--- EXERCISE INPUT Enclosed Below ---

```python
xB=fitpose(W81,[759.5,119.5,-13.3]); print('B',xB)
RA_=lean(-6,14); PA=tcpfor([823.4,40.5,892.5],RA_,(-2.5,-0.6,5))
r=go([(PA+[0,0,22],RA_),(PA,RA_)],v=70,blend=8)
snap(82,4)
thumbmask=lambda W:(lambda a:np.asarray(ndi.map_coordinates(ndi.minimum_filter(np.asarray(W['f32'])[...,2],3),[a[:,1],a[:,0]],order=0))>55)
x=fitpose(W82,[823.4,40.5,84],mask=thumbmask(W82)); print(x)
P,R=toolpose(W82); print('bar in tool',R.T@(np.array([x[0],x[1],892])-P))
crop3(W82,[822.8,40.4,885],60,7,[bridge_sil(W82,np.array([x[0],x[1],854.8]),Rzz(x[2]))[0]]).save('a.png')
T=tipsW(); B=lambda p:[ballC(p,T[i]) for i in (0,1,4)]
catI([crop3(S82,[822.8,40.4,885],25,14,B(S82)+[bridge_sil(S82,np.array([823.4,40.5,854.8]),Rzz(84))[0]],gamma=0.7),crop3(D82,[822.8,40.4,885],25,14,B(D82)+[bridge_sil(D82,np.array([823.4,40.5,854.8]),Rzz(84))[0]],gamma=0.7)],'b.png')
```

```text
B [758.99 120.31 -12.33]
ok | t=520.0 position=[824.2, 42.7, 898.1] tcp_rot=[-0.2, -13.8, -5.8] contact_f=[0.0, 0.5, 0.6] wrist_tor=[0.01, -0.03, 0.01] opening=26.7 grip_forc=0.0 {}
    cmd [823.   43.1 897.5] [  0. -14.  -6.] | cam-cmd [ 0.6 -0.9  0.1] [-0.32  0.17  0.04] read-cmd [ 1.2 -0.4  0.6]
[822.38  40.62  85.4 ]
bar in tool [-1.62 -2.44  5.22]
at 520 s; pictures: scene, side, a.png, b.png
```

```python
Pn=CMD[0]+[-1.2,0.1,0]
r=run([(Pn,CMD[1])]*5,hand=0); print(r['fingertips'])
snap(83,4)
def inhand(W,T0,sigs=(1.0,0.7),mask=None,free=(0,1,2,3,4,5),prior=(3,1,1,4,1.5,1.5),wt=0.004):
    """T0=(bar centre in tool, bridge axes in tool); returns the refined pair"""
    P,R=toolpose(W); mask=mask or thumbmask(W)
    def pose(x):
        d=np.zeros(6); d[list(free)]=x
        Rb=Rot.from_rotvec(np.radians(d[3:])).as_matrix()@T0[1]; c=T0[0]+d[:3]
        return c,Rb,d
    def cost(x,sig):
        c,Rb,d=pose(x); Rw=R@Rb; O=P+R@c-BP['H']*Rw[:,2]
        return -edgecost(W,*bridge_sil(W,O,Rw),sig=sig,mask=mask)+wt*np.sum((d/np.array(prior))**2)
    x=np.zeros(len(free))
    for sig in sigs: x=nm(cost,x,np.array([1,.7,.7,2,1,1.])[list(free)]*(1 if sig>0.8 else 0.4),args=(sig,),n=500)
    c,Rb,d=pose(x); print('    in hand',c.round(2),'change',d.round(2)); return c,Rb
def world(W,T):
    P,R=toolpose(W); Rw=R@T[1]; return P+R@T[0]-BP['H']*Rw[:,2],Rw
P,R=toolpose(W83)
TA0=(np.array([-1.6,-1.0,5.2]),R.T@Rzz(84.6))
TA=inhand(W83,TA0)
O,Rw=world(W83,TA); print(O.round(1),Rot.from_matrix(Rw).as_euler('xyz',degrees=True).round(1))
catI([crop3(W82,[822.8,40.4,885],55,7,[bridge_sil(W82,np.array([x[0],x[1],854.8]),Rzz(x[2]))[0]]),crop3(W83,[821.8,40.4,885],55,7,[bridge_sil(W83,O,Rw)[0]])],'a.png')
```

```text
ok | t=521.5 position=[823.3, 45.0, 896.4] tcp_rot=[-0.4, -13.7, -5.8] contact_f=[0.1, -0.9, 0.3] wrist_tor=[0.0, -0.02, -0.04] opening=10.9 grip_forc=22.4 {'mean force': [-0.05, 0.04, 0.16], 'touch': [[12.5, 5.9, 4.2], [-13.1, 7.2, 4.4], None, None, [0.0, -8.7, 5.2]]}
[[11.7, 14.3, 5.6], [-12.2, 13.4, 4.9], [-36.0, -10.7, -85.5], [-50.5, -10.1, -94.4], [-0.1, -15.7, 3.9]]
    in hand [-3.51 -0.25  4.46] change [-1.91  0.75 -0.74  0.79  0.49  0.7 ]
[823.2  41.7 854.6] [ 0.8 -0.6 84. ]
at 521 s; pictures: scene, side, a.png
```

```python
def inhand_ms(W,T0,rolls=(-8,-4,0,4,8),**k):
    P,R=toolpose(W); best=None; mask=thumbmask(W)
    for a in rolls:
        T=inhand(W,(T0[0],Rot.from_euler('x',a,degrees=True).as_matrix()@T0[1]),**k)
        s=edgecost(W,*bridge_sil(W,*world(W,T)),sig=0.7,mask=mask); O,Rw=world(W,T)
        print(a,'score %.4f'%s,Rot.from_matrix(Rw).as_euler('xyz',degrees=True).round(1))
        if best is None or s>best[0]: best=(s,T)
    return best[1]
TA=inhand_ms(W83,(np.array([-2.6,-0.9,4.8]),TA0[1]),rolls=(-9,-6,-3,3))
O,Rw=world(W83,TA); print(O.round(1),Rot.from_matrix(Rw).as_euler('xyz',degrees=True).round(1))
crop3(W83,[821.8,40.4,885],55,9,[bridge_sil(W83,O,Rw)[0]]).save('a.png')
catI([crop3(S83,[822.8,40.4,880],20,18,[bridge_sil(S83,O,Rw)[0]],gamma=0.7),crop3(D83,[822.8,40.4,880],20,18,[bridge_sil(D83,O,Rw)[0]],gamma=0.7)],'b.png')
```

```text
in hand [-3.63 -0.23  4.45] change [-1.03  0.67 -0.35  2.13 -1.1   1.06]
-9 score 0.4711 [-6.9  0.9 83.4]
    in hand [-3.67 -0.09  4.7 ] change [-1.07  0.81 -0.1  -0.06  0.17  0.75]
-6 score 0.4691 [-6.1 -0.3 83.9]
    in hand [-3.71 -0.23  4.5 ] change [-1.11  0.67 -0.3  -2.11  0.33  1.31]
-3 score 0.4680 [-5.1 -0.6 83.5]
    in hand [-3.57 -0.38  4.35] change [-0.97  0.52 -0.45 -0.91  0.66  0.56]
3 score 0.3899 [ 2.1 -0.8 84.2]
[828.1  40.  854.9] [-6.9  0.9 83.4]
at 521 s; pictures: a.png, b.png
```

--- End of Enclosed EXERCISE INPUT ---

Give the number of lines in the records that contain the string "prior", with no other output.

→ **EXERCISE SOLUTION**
2